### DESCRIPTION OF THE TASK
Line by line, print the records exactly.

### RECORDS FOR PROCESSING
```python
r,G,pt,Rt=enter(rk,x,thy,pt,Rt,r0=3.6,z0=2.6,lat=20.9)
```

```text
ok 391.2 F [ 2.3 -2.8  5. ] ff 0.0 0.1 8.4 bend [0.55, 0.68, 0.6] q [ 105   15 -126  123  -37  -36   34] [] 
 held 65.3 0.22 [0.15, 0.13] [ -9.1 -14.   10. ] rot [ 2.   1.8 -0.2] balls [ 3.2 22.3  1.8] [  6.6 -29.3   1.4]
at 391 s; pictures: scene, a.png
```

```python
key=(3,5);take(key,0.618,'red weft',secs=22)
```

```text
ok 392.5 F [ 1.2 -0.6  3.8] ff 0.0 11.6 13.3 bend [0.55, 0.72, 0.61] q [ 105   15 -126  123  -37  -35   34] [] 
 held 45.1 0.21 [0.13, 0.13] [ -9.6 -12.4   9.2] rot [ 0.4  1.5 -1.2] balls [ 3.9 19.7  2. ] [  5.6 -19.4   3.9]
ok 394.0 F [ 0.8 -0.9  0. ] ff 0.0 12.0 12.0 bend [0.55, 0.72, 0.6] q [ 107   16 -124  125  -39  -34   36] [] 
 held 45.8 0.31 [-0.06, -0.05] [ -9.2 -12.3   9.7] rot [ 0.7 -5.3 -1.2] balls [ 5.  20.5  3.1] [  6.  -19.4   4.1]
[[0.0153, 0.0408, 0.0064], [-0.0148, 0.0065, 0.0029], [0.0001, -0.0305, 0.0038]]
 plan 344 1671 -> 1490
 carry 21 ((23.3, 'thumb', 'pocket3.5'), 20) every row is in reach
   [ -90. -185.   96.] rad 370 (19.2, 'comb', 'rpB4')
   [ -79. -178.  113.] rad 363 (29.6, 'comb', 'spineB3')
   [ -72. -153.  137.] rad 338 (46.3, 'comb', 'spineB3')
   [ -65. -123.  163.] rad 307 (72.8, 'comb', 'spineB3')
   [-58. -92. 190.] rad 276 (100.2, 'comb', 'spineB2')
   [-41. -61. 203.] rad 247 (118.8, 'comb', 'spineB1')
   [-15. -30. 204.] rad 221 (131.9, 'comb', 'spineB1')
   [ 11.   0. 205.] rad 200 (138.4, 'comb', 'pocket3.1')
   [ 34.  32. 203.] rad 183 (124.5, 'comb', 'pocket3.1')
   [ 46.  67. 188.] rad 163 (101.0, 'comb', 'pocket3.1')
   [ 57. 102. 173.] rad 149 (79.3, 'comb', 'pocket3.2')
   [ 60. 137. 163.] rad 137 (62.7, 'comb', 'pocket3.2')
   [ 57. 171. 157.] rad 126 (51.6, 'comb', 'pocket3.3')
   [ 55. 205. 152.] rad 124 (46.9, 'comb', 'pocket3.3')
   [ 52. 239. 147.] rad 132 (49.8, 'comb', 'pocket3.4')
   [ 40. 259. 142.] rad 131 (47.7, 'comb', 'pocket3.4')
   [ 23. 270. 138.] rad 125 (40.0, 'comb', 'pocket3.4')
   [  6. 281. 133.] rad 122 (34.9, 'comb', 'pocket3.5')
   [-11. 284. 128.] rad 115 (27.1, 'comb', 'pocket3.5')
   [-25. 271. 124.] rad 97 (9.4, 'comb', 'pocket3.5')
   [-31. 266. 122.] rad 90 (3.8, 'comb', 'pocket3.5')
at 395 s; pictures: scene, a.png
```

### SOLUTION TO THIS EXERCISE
```python
r,G,pt,Rt=enter(rk,x,thy,pt,Rt,r0=3.6,z0=2.6,lat=20.9)
```

```text
ok 391.2 F [ 2.3 -2.8  5. ] ff 0.0 0.1 8.4 bend [0.55, 0.68, 0.6] q [ 105   15 -126  123  -37  -36   34] [] 
 held 65.3 0.22 [0.15, 0.13] [ -9.1 -14.   10. ] rot [ 2.   1.8 -0.2] balls [ 3.2 22.3  1.8] [  6.6 -29.3   1.4]
at 391 s; pictures: scene, a.png
```

```python
key=(3,5);take(key,0.618,'red weft',secs=22)
```

```text
ok 392.5 F [ 1.2 -0.6  3.8] ff 0.0 11.6 13.3 bend [0.55, 0.72, 0.61] q [ 105   15 -126  123  -37  -35   34] [] 
 held 45.1 0.21 [0.13, 0.13] [ -9.6 -12.4   9.2] rot [ 0.4  1.5 -1.2] balls [ 3.9 19.7  2. ] [  5.6 -19.4   3.9]
ok 394.0 F [ 0.8 -0.9  0. ] ff 0.0 12.0 12.0 bend [0.55, 0.72, 0.6] q [ 107   16 -124  125  -39  -34   36] [] 
 held 45.8 0.31 [-0.06, -0.05] [ -9.2 -12.3   9.7] rot [ 0.7 -5.3 -1.2] balls [ 5.  20.5  3.1] [  6.  -19.4   4.1]
[[0.0153, 0.0408, 0.0064], [-0.0148, 0.0065, 0.0029], [0.0001, -0.0305, 0.0038]]
 plan 344 1671 -> 1490
 carry 21 ((23.3, 'thumb', 'pocket3.5'), 20) every row is in reach
   [ -90. -185.   96.] rad 370 (19.2, 'comb', 'rpB4')
   [ -79. -178.  113.] rad 363 (29.6, 'comb', 'spineB3')
   [ -72. -153.  137.] rad 338 (46.3, 'comb', 'spineB3')
   [ -65. -123.  163.] rad 307 (72.8, 'comb', 'spineB3')
   [-58. -92. 190.] rad 276 (100.2, 'comb', 'spineB2')
   [-41. -61. 203.] rad 247 (118.8, 'comb', 'spineB1')
   [-15. -30. 204.] rad 221 (131.9, 'comb', 'spineB1')
   [ 11.   0. 205.] rad 200 (138.4, 'comb', 'pocket3.1')
   [ 34.  32. 203.] rad 183 (124.5, 'comb', 'pocket3.1')
   [ 46.  67. 188.] rad 163 (101.0, 'comb', 'pocket3.1')
   [ 57. 102. 173.] rad 149 (79.3, 'comb', 'pocket3.2')
   [ 60. 137. 163.] rad 137 (62.7, 'comb', 'pocket3.2')
   [ 57. 171. 157.] rad 126 (51.6, 'comb', 'pocket3.3')
   [ 55. 205. 152.] rad 124 (46.9, 'comb', 'pocket3.3')
   [ 52. 239. 147.] rad 132 (49.8, 'comb', 'pocket3.4')
   [ 40. 259. 142.] rad 131 (47.7, 'comb', 'pocket3.4')
   [ 23. 270. 138.] rad 125 (40.0, 'comb', 'pocket3.4')
   [  6. 281. 133.] rad 122 (34.9, 'comb', 'pocket3.5')
   [-11. 284. 128.] rad 115 (27.1, 'comb', 'pocket3.5')
   [-25. 271. 124.] rad 97 (9.4, 'comb', 'pocket3.5')
   [-31. 266. 122.] rad 90 (3.8, 'comb', 'pocket3.5')
at 395 s; pictures: scene, a.png
```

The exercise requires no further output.